Once I had looked more into fanfiction.net and the authors that have been leaving the site I came to a conclusion about how the changing of their identity within the community and the identity of the community itself is what is prompting them to make the move. In his article “Genre and Identity,” Charles Bazerman talks about creating an identity within a writing community. He writes,

“You [the participant] develop and become committed to the identity you are carving out within that domain. Further, the particular ranges of feelings, impulses, and stances that you adopt in orienting to that world develop in interaction with the people and activities within that world” (14).

When looking at the authors on fanfiction.net you can tell that these they are attached tremendously to the identities that they have “craved out” for themselves in this community because even when they leave they keep the same penname that they created on that particular site. The problems start when the community’s identity itself changes like Seastarr08 mentioned in our interview, or when other participants in the community try to change the identity of the author like in the personal message that Kjwrit posted at the end of one of her chapters.
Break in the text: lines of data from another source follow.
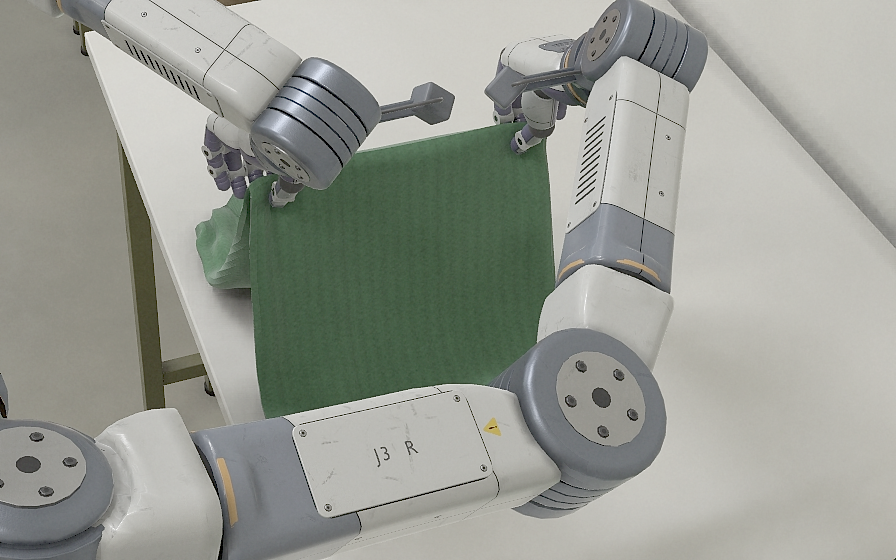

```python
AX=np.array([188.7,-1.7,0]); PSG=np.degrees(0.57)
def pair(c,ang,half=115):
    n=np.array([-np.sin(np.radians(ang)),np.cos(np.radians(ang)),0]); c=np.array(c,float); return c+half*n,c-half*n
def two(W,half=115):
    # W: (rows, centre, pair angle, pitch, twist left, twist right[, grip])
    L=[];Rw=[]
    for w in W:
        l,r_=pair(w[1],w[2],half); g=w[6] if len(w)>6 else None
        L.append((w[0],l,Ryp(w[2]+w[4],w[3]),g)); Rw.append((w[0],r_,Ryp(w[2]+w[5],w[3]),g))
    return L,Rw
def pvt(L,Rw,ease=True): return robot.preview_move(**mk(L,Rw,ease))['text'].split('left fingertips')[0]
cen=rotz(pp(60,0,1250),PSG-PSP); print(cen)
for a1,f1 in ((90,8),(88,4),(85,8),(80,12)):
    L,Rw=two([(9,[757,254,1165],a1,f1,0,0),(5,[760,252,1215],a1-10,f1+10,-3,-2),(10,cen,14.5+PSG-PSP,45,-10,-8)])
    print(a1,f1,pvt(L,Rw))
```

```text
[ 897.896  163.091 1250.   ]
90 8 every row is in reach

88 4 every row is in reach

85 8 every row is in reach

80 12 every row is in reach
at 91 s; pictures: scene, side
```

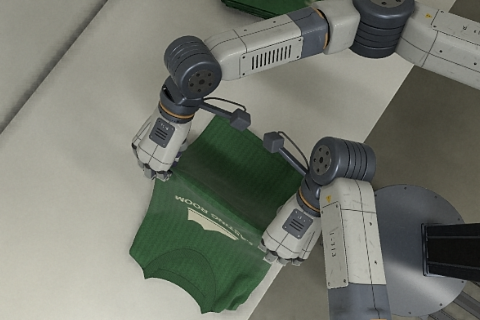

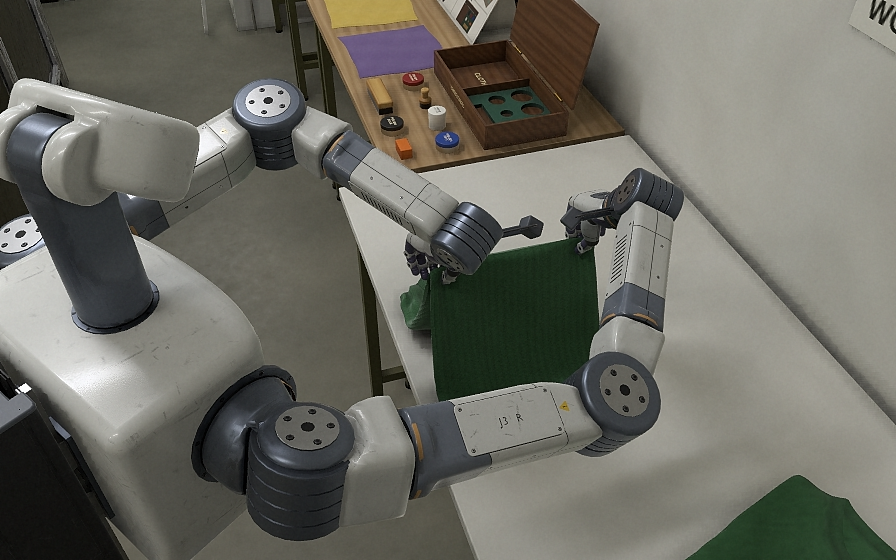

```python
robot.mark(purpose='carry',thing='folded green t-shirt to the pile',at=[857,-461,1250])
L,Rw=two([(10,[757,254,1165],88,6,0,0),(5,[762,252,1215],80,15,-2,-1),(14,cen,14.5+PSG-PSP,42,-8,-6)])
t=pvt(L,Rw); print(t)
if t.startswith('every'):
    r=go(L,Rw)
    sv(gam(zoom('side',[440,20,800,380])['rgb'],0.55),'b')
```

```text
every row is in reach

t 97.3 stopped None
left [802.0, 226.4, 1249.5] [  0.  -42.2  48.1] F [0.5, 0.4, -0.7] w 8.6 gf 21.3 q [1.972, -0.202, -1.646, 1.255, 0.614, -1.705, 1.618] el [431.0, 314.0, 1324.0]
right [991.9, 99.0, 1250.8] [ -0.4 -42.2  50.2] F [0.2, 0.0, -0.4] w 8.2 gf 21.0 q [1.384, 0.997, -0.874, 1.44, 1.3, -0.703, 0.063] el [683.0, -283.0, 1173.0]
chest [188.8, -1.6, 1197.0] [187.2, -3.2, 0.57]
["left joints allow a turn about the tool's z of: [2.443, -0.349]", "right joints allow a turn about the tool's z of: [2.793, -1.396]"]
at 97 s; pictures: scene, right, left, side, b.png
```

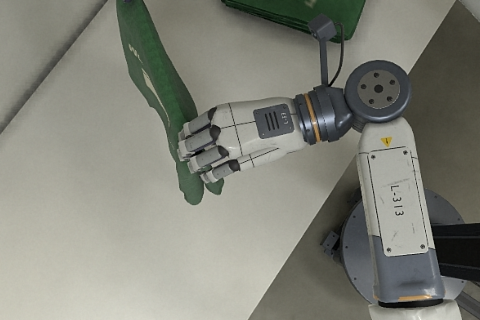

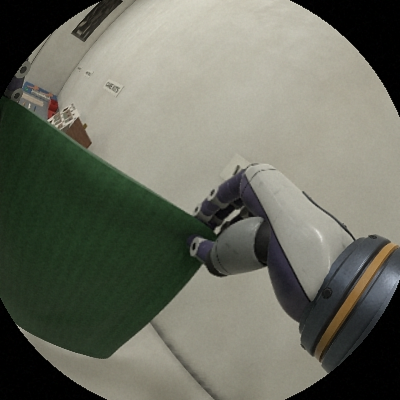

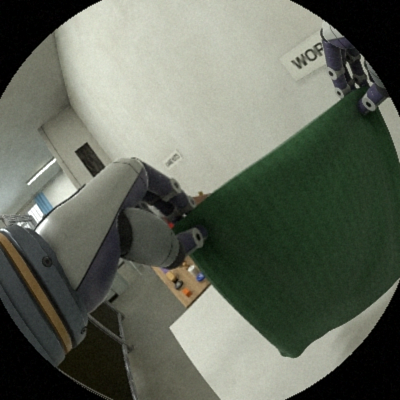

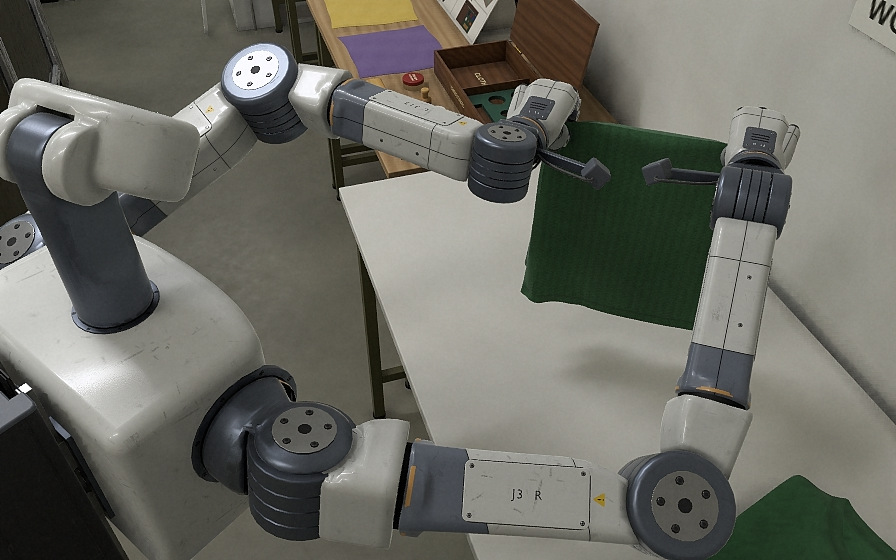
The “feelings” that these authors are getting from this change or potential change in the identity that they have created for themselves within this community is why they are leaving and going to their own personal blogs. There they have more control over their identities because they are not associated with the fanfiction.net SVM community in the way that they were before, and they are more comfortable posting their writing on their own terms. The “interactions” between the authors, other users of the site, and the community itself are changing the stances that the authors previously had of fanfiction.net, and this combination of interactions and changing of stance is what is prompting them to seek alternative ways to post their writing.

References

  • Bazerman, Charles. “Genre and Identity.” The Rhetoric and Ideology of Genre. New Jersey: Hampton Press Inc, 2002.
  • Seastarr08. Personal Interview. 2 November 2011.